The film has an occult undercurrent of loathing and cynicism that is strangely difficult to convey or qualify to those who haven't sat through it. Line-readings are deadened but feel deviously mannered when taken as an (un)dramatic whole; the dialogue ignores Victorian ideas of psychological depth in favor of old-world Manicheanism, typified by Agar's Augustinian pronouncement of the seduction of evil ending in "death... fire... disillusionment... loss". The awful boredom of endless scenes in interchangeable rooms is eerily hypnotic, resembling the cycles of Bioy's Morel or the tenants of Marienbad. These interiors form a wheezing geometrical figure that holds the participants hostage rather than leading them to any dramatic resolution, despite the conspiracy and murders coagulating around them. It seems fruitful here to ask whether Zontar is a reactionary film. Is this Brechtian dramaturgy really a right-wing Modernism á la Marinetti and Lewis? Is its indictment of middle-class complicity with alien martial entities or just xenophobia demanding a military coup?

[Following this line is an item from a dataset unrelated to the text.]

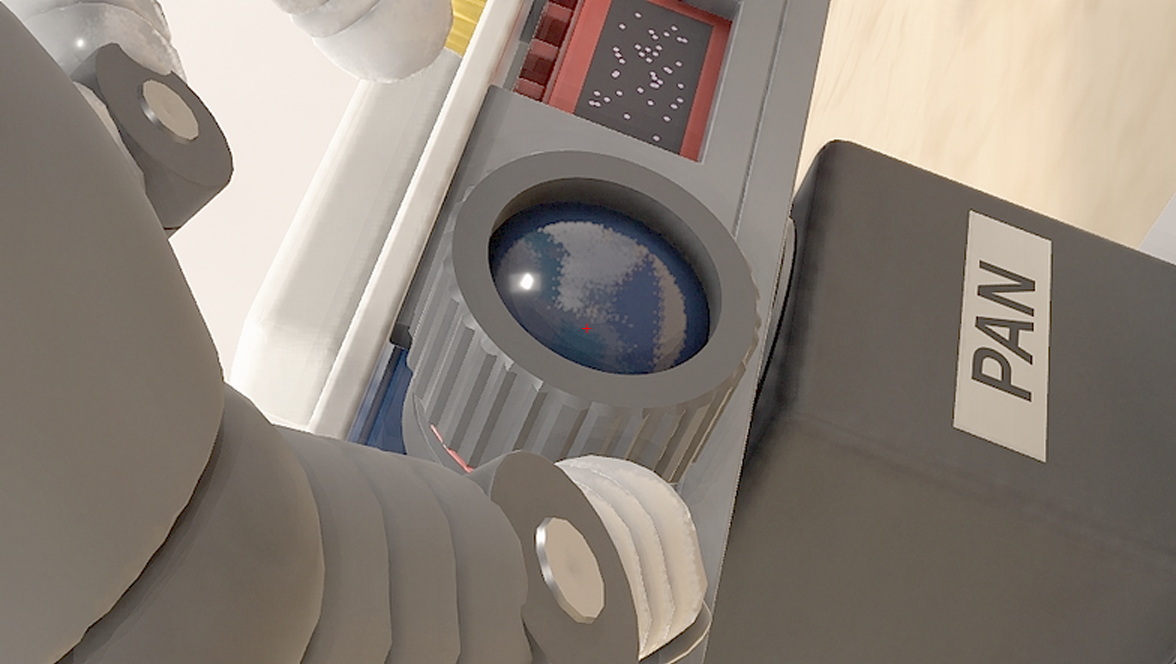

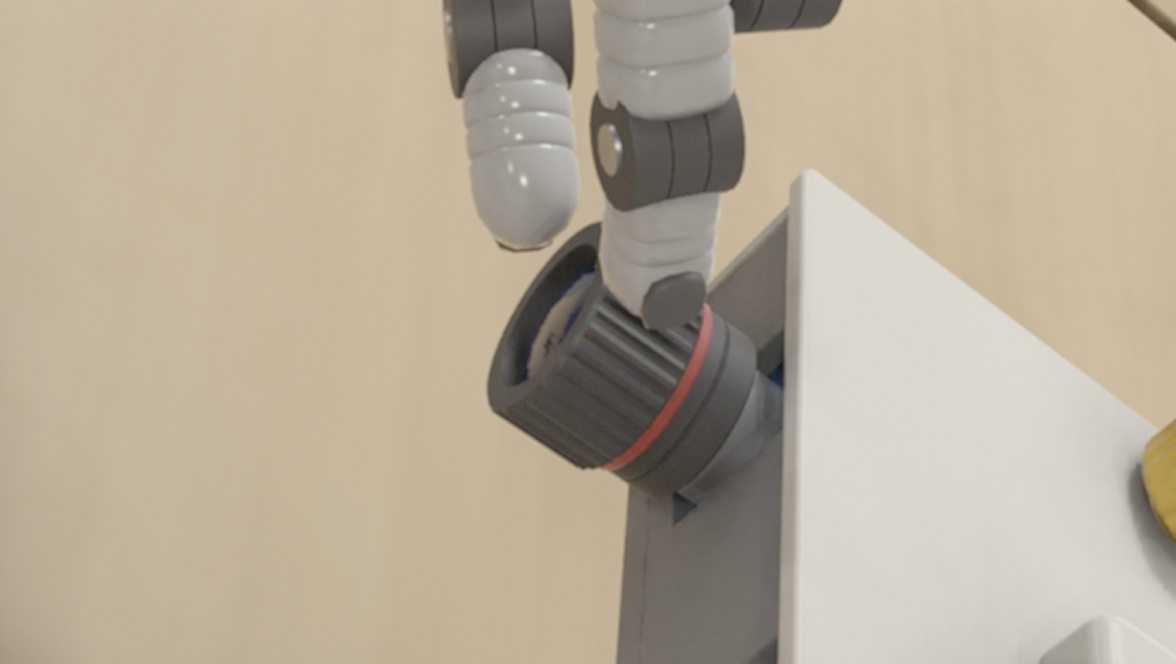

Robert Alcott's savant camera captures the séance-like proceedings like a weird ethnographic documentary, and the film is not so much edited as occasionally interrupted. I hazard that Larry Buchanan, the auteur behind this and other narcolepsies such as The Eye Creatures and The Naked Witch, may be the last unexplored property in the American cult terrain, perhaps because he is seen as the most indistinguishably wretched - if he's seen at all. There are some encouraging signs that this may be a major critical miscalculation.

As evidence prima facie in the case, consider Zontar's similarities to post-war German cinema: both Fassbinder and Buchanan are obsessed with the traumatic scars of inertia; Zontar's documentary camera predicts Thomas Mauch's and its cheap look resembles Kluge's futurist Marxian epics; the ensemble nature of Buchanan's films puts him squarely in the avant-garde, while his workmanlike ethic is pure proletarian. The picture was actually made for television, which goes some way toward understanding its rat-like, neurotic direction, but not the choices of a director who embraces each limitation as a mark of personal pride. On top of the humiliation of being small screen, Zontar is also a remake of Roger Corman's junker, It Conquered the World, churned out ten years earlier. So Buchanan's film is therefore a de facto critique, as well as a revision.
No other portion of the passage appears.